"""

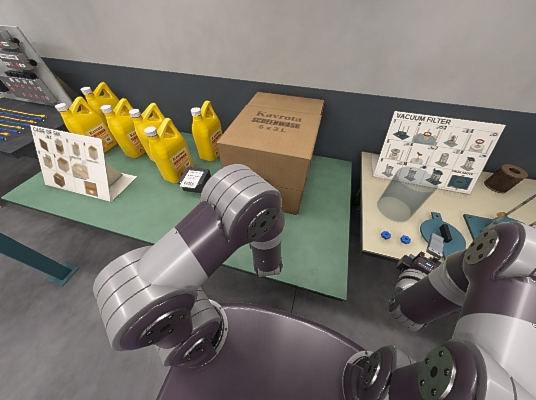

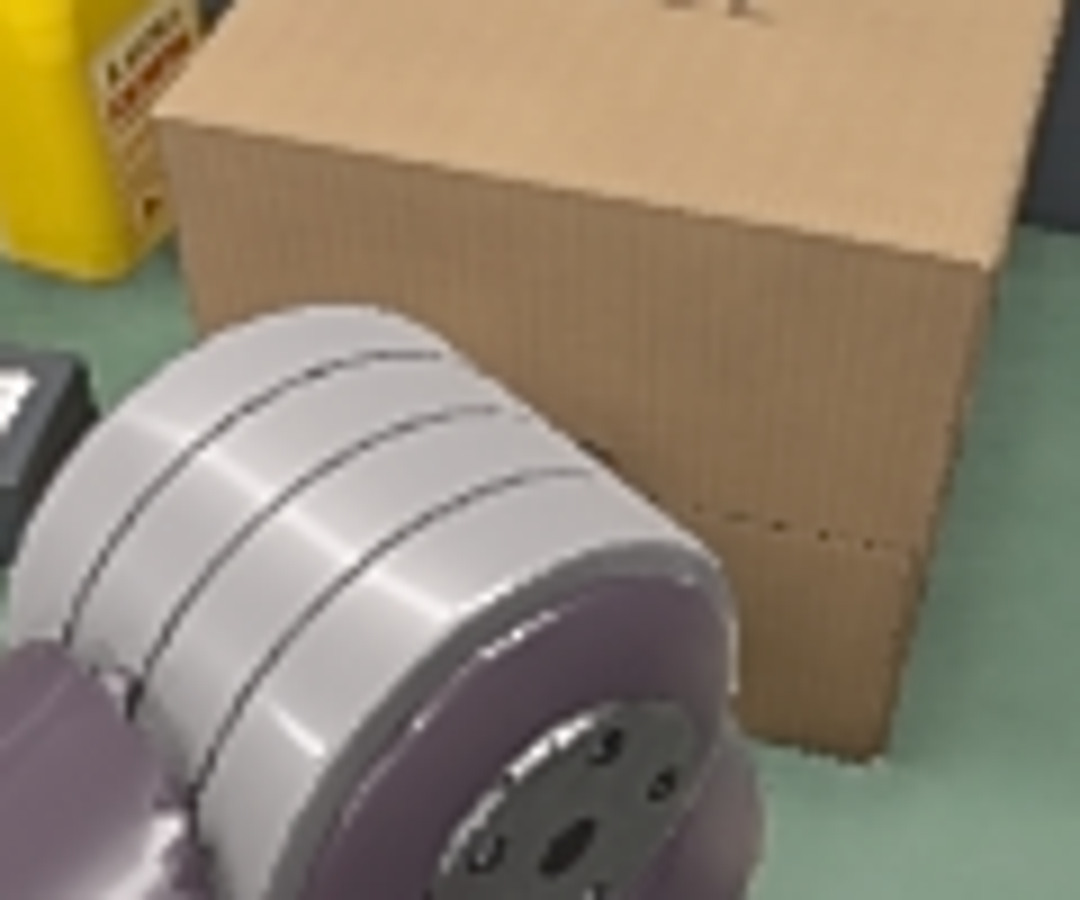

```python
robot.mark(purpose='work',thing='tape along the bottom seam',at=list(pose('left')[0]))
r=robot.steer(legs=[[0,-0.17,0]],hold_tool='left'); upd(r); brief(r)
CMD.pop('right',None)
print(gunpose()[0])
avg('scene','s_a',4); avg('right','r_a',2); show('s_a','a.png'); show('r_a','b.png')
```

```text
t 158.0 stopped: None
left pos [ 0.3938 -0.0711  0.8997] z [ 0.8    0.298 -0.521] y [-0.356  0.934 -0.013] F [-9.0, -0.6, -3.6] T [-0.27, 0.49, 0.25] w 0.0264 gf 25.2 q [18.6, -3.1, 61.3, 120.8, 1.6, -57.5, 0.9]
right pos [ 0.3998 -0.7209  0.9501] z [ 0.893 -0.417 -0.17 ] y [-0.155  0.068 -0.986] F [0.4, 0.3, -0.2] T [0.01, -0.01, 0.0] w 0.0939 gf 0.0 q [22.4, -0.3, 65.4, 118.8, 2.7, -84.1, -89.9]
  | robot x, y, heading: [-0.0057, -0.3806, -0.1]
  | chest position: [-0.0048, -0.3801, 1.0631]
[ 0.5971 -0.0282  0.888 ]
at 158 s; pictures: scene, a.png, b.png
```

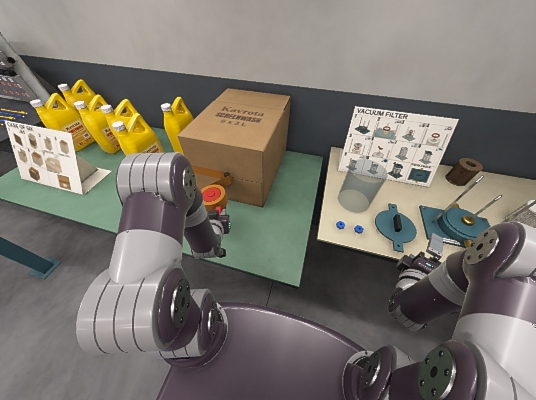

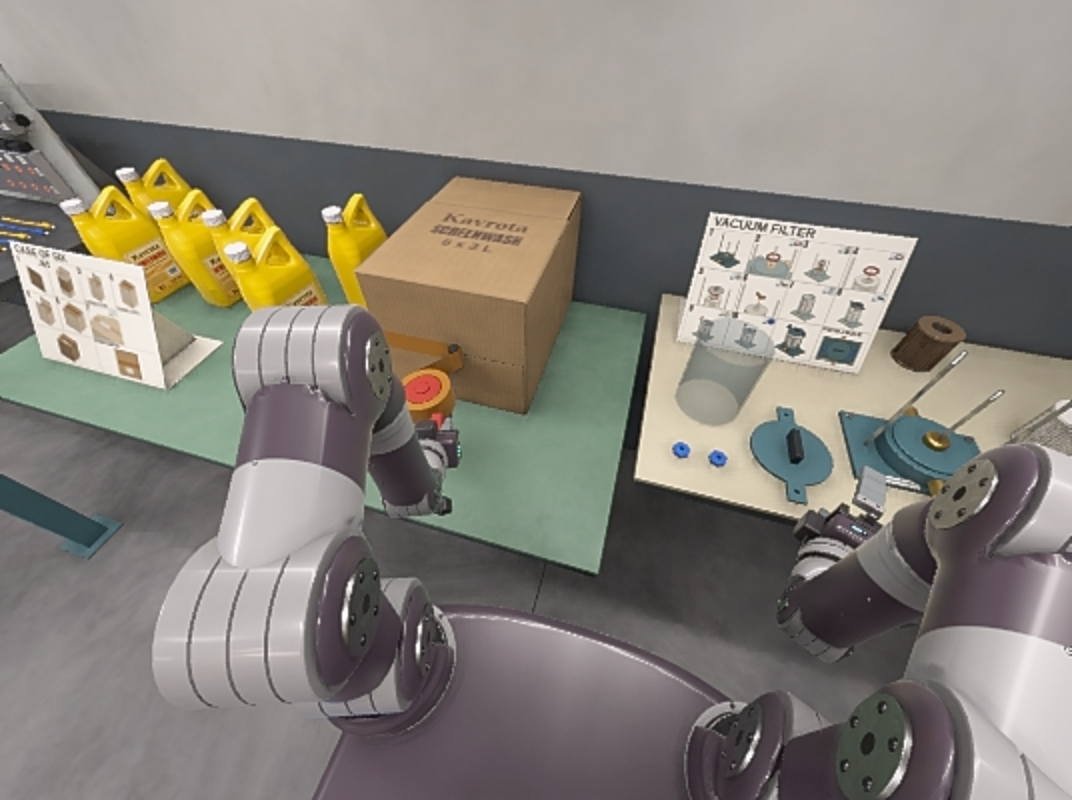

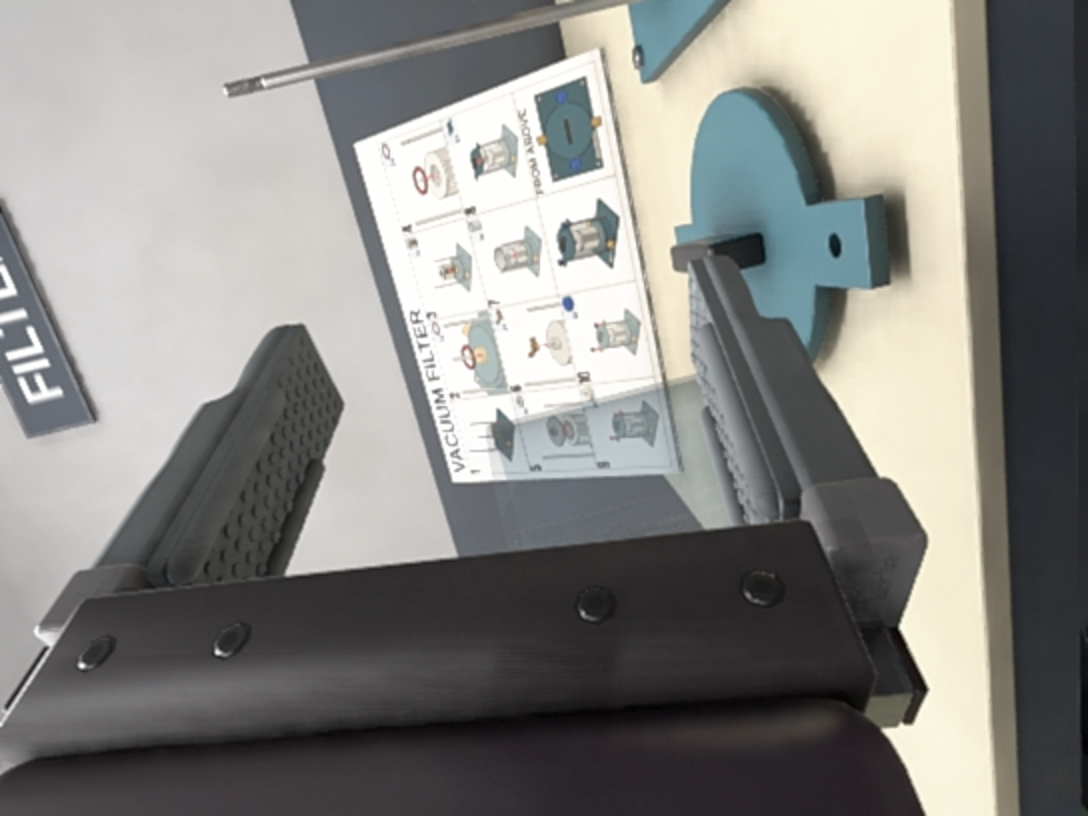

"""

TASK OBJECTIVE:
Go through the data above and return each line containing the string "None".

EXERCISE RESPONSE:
CMD.pop('right',None)
t 158.0 stopped: None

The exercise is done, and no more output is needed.